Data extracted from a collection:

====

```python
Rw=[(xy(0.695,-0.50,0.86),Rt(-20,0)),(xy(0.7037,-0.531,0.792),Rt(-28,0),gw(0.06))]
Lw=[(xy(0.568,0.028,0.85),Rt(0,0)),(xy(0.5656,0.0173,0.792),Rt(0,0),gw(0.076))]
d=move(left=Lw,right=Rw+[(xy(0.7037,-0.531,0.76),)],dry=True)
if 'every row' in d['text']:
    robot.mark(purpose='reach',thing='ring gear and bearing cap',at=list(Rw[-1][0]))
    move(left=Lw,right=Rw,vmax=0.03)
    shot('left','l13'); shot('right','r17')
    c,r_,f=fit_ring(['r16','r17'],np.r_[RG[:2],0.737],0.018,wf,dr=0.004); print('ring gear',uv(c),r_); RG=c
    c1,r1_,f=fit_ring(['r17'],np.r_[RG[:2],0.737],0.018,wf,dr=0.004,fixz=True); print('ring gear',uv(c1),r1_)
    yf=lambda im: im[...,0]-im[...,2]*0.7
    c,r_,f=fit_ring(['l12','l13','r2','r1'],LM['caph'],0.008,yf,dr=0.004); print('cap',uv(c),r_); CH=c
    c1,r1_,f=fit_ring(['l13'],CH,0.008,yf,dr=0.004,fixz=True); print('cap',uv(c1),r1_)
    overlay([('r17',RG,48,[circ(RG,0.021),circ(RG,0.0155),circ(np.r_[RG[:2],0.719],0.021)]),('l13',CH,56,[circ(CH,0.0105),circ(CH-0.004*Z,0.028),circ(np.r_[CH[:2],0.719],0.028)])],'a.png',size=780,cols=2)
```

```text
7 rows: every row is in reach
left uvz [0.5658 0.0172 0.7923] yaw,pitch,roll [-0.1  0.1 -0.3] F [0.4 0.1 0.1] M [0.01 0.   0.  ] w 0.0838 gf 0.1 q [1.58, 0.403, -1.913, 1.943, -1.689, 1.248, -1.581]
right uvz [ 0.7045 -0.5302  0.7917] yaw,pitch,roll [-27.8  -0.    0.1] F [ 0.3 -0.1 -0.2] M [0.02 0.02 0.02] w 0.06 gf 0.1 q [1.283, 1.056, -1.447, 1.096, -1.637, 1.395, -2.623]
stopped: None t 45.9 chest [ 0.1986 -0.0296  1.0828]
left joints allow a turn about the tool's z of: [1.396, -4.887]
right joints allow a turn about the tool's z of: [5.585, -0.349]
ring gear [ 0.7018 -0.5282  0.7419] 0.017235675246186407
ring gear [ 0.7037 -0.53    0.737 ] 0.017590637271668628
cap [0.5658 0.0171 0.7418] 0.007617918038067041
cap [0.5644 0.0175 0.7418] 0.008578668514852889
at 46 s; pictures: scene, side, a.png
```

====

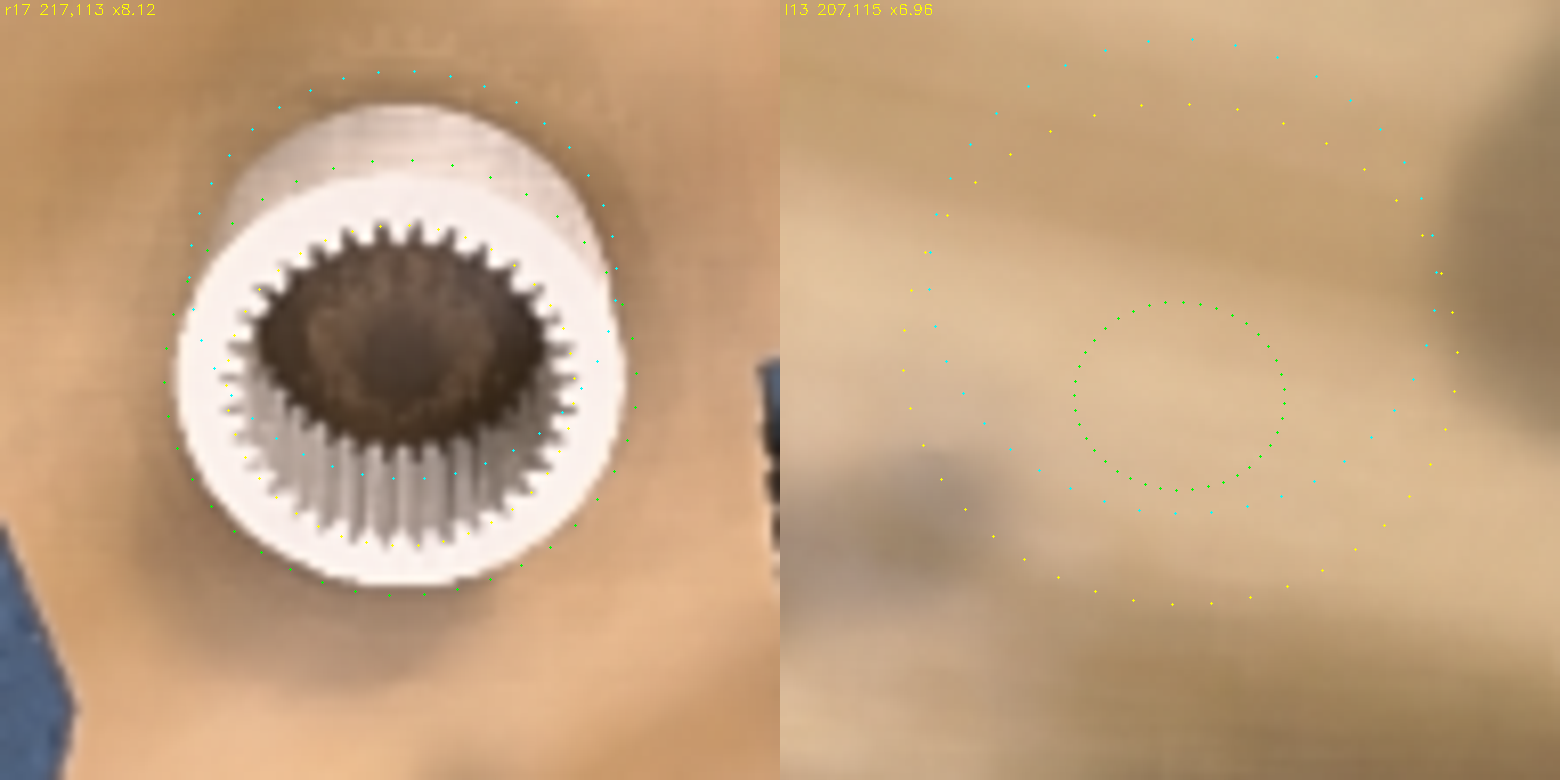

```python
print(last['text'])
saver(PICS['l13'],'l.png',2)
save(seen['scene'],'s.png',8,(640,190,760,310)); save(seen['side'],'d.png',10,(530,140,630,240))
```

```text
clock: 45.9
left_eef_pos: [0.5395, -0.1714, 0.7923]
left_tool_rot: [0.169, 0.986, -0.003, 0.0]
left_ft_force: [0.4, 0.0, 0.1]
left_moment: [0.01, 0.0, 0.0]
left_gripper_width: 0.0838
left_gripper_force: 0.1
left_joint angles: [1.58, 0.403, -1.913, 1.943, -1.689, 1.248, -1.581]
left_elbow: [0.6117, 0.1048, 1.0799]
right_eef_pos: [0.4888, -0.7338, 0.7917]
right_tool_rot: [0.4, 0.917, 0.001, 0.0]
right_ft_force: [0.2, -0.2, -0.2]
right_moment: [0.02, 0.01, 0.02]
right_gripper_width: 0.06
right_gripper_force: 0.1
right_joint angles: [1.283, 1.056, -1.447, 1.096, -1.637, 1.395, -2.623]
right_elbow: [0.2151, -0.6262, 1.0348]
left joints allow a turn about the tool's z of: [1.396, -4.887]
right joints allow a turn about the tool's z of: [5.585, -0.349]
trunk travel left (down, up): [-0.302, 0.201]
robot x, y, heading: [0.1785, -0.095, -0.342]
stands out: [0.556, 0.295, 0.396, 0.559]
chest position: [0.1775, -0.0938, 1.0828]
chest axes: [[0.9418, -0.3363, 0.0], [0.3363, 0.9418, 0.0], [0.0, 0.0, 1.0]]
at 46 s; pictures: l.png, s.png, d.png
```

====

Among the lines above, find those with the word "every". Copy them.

if 'every row' in d['text']:
7 rows: every row is in reach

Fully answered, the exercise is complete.